Tuve varias citas, aunque no me terminaban de encajar. Mucho jijijajá por escrito, pero luego no fluían ni la conversación ni los fluidos (valga la redundancia). Al menos salía, me entretenía y luego para casa. Ya tenía mi lugar habitual, una terracita que estaba a un paso de mi piso, para así poder huir rápidamente si la cosa no iba bien. Y así pasó aquella noche.

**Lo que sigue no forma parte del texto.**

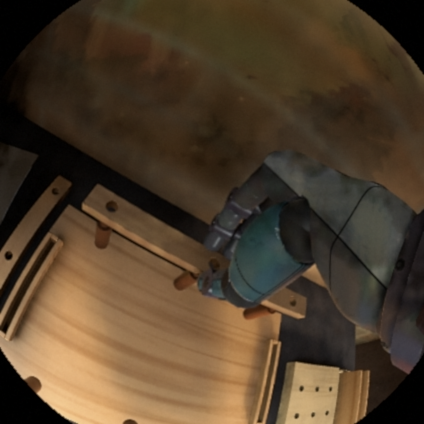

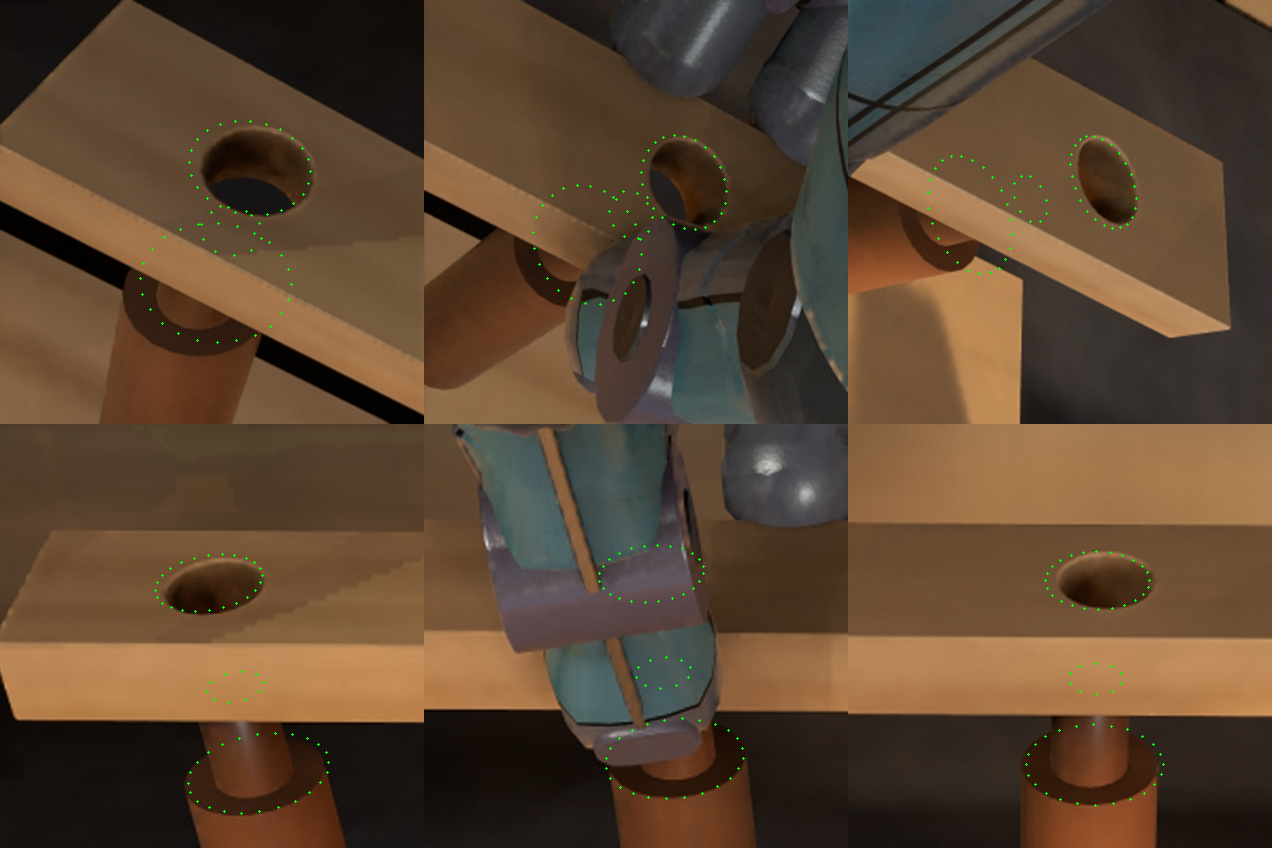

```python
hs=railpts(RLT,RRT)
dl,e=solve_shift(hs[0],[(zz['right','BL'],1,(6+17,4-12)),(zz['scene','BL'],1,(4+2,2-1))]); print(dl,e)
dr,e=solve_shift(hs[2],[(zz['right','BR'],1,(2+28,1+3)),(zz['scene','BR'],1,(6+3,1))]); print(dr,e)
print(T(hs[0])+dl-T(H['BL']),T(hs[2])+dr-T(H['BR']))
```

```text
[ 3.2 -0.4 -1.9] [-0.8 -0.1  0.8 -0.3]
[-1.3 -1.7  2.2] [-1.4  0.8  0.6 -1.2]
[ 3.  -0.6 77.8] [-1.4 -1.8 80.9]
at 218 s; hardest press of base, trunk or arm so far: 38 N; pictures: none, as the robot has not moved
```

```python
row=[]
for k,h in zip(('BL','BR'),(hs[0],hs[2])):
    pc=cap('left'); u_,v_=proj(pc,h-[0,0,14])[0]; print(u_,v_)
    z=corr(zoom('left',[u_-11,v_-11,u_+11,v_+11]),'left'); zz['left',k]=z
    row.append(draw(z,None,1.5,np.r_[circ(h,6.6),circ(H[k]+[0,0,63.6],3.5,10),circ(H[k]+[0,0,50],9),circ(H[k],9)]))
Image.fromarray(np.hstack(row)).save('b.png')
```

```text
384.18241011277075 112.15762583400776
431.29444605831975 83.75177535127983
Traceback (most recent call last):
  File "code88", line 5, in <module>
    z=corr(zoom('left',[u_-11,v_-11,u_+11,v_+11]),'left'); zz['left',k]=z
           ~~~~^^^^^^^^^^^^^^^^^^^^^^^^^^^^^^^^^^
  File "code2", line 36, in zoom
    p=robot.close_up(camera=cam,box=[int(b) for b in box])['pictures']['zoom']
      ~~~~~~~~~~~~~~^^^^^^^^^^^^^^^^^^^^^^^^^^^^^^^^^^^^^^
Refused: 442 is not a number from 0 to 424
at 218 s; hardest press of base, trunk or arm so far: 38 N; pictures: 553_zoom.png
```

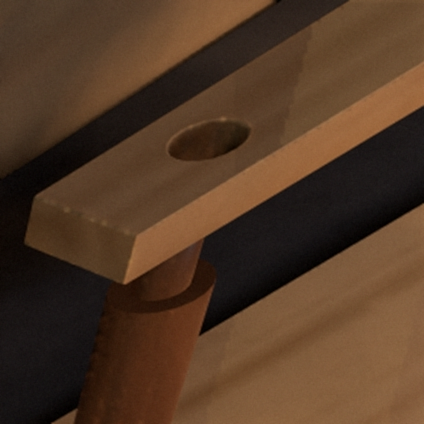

Llevaba unos días hablando con un muchacho que no me caía mal, pero tampoco me entusiasmaba. Había algo que no, pero no sabía qué: quizá su continua insistencia por quedar pronto, o sus quejas de que ninguna quería quedar con él y que no entendía cómo funcionaba esto de conocer a gente por las redes; o podía ser su pollacentrismo. Sí, señoras, existe el egocentrismo y el pollacentrismo, que es un paso más allá, una especialización que les dan a algunos en tercero de carrera después de haber aprobado la asignatura «Mi madre dice que soy un buen partido III». Vi alguna red flag, pero no la supe interpretar.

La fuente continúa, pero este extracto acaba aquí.